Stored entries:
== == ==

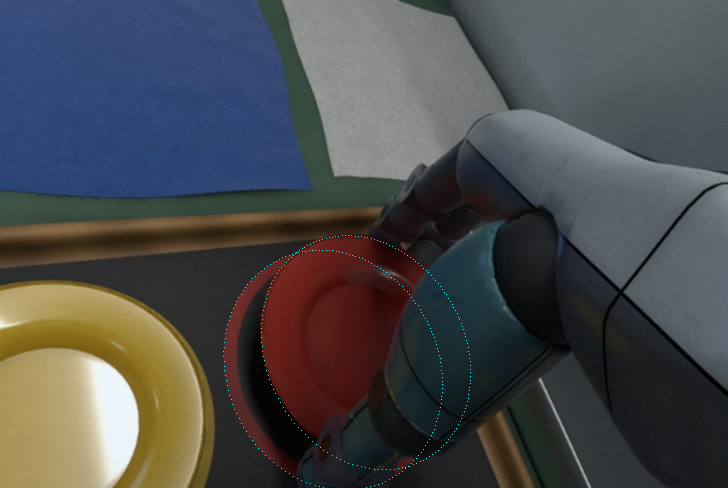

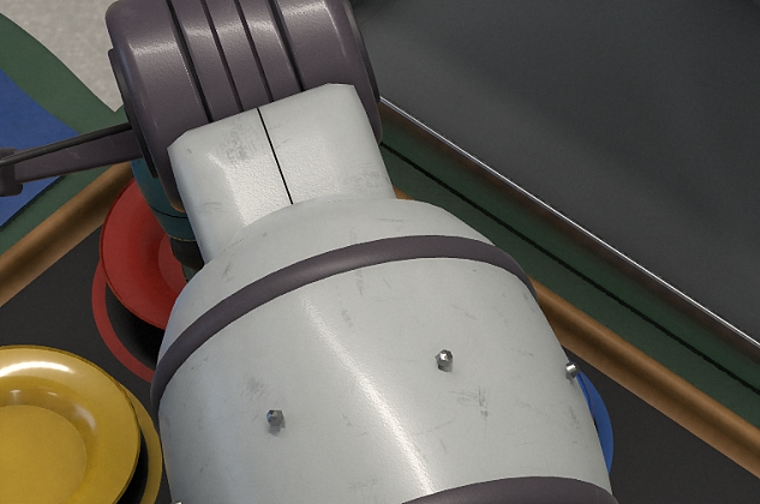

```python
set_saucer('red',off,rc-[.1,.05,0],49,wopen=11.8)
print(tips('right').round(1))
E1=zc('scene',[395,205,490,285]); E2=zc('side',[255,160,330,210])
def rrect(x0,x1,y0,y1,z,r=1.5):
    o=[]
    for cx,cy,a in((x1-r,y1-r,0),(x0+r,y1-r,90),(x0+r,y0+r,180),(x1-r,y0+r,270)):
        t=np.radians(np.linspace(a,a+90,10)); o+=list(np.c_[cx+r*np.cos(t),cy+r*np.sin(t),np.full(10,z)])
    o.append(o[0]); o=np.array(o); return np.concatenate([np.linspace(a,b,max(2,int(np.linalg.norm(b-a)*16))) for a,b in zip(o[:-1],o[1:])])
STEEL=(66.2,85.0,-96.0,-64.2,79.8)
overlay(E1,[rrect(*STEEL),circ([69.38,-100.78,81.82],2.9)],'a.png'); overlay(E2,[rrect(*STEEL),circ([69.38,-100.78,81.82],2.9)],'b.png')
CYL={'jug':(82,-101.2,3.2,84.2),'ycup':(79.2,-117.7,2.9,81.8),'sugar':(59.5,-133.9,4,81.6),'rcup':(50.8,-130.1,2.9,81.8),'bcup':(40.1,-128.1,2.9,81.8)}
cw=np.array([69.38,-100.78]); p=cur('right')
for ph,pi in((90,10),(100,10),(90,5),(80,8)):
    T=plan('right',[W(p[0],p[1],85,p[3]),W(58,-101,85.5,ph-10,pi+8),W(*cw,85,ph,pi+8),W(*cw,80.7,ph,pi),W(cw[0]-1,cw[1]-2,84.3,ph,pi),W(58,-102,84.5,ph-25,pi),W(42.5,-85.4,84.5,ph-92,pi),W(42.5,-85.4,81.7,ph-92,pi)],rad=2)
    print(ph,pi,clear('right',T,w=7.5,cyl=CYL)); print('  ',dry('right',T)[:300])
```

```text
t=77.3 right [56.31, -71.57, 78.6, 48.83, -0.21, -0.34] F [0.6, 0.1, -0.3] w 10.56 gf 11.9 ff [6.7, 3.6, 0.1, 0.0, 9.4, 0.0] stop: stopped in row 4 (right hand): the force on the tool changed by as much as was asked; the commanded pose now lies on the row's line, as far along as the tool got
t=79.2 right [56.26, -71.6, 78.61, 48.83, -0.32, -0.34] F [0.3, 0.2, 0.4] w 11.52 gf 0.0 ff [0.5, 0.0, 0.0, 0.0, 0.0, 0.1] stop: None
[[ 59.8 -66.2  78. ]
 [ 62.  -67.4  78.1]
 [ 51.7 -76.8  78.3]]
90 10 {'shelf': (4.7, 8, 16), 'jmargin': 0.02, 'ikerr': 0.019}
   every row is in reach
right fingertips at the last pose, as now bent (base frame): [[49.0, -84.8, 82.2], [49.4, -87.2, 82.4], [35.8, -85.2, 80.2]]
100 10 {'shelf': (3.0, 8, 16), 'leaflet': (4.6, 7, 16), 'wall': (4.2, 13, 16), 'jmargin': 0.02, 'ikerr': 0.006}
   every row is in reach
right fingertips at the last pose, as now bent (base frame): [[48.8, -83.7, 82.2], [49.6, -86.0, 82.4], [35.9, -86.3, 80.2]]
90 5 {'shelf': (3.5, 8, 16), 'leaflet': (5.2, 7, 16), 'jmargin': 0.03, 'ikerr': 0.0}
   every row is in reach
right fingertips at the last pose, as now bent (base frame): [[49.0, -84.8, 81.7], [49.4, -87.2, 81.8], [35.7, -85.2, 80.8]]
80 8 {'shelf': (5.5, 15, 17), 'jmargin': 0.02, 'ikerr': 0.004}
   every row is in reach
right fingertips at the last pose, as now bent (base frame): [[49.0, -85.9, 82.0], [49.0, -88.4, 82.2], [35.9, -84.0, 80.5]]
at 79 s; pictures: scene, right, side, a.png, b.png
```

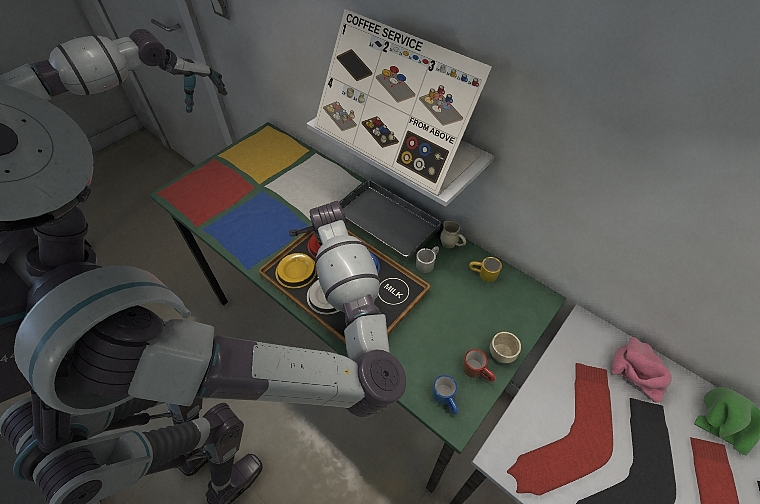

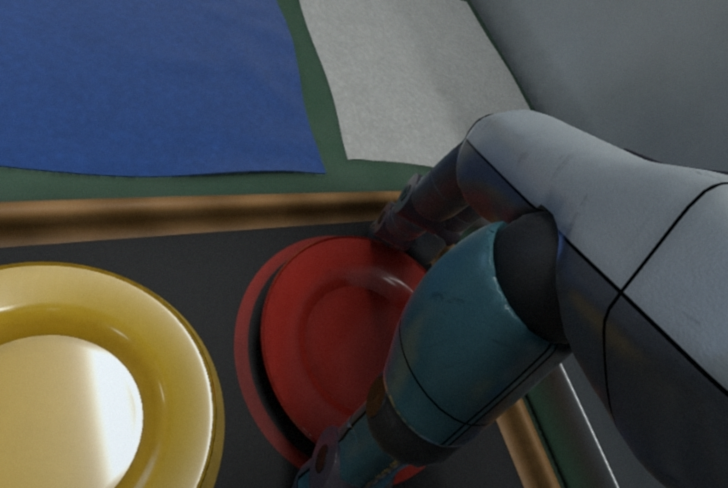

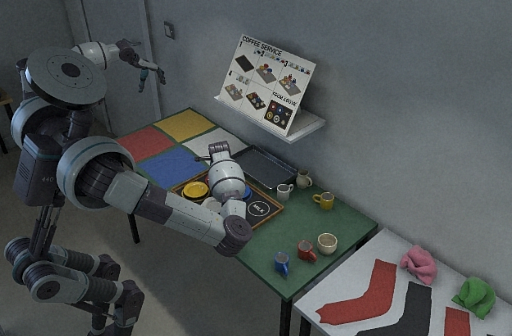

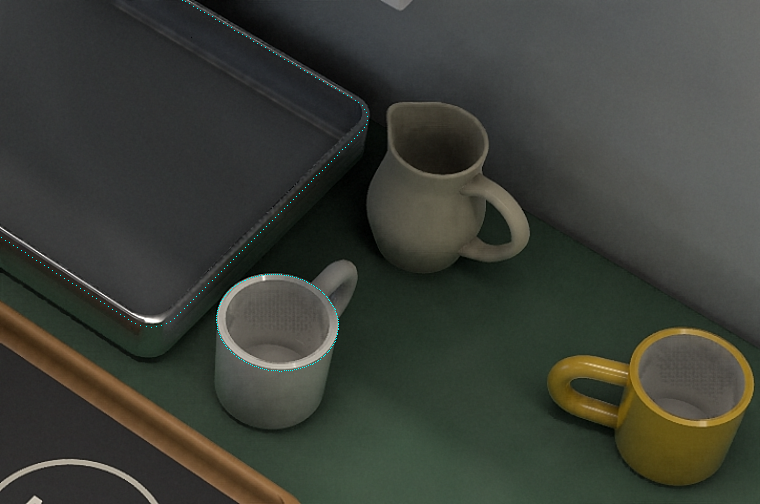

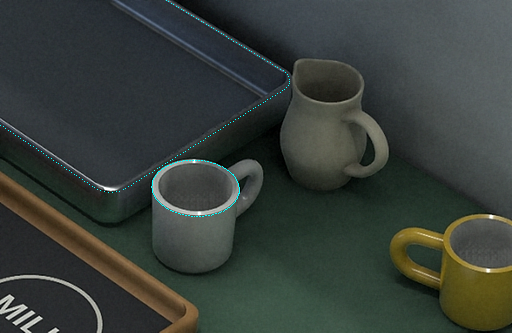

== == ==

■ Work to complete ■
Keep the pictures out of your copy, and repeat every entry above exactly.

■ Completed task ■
```python
set_saucer('red',off,rc-[.1,.05,0],49,wopen=11.8)
print(tips('right').round(1))
E1=zc('scene',[395,205,490,285]); E2=zc('side',[255,160,330,210])
def rrect(x0,x1,y0,y1,z,r=1.5):
    o=[]
    for cx,cy,a in((x1-r,y1-r,0),(x0+r,y1-r,90),(x0+r,y0+r,180),(x1-r,y0+r,270)):
        t=np.radians(np.linspace(a,a+90,10)); o+=list(np.c_[cx+r*np.cos(t),cy+r*np.sin(t),np.full(10,z)])
    o.append(o[0]); o=np.array(o); return np.concatenate([np.linspace(a,b,max(2,int(np.linalg.norm(b-a)*16))) for a,b in zip(o[:-1],o[1:])])
STEEL=(66.2,85.0,-96.0,-64.2,79.8)
overlay(E1,[rrect(*STEEL),circ([69.38,-100.78,81.82],2.9)],'a.png'); overlay(E2,[rrect(*STEEL),circ([69.38,-100.78,81.82],2.9)],'b.png')
CYL={'jug':(82,-101.2,3.2,84.2),'ycup':(79.2,-117.7,2.9,81.8),'sugar':(59.5,-133.9,4,81.6),'rcup':(50.8,-130.1,2.9,81.8),'bcup':(40.1,-128.1,2.9,81.8)}
cw=np.array([69.38,-100.78]); p=cur('right')
for ph,pi in((90,10),(100,10),(90,5),(80,8)):
    T=plan('right',[W(p[0],p[1],85,p[3]),W(58,-101,85.5,ph-10,pi+8),W(*cw,85,ph,pi+8),W(*cw,80.7,ph,pi),W(cw[0]-1,cw[1]-2,84.3,ph,pi),W(58,-102,84.5,ph-25,pi),W(42.5,-85.4,84.5,ph-92,pi),W(42.5,-85.4,81.7,ph-92,pi)],rad=2)
    print(ph,pi,clear('right',T,w=7.5,cyl=CYL)); print('  ',dry('right',T)[:300])
```

```text
t=77.3 right [56.31, -71.57, 78.6, 48.83, -0.21, -0.34] F [0.6, 0.1, -0.3] w 10.56 gf 11.9 ff [6.7, 3.6, 0.1, 0.0, 9.4, 0.0] stop: stopped in row 4 (right hand): the force on the tool changed by as much as was asked; the commanded pose now lies on the row's line, as far along as the tool got
t=79.2 right [56.26, -71.6, 78.61, 48.83, -0.32, -0.34] F [0.3, 0.2, 0.4] w 11.52 gf 0.0 ff [0.5, 0.0, 0.0, 0.0, 0.0, 0.1] stop: None
[[ 59.8 -66.2  78. ]
 [ 62.  -67.4  78.1]
 [ 51.7 -76.8  78.3]]
90 10 {'shelf': (4.7, 8, 16), 'jmargin': 0.02, 'ikerr': 0.019}
   every row is in reach
right fingertips at the last pose, as now bent (base frame): [[49.0, -84.8, 82.2], [49.4, -87.2, 82.4], [35.8, -85.2, 80.2]]
100 10 {'shelf': (3.0, 8, 16), 'leaflet': (4.6, 7, 16), 'wall': (4.2, 13, 16), 'jmargin': 0.02, 'ikerr': 0.006}
   every row is in reach
right fingertips at the last pose, as now bent (base frame): [[48.8, -83.7, 82.2], [49.6, -86.0, 82.4], [35.9, -86.3, 80.2]]
90 5 {'shelf': (3.5, 8, 16), 'leaflet': (5.2, 7, 16), 'jmargin': 0.03, 'ikerr': 0.0}
   every row is in reach
right fingertips at the last pose, as now bent (base frame): [[49.0, -84.8, 81.7], [49.4, -87.2, 81.8], [35.7, -85.2, 80.8]]
80 8 {'shelf': (5.5, 15, 17), 'jmargin': 0.02, 'ikerr': 0.004}
   every row is in reach
right fingertips at the last pose, as now bent (base frame): [[49.0, -85.9, 82.0], [49.0, -88.4, 82.2], [35.9, -84.0, 80.5]]
at 79 s; pictures: scene, right, side, a.png, b.png
```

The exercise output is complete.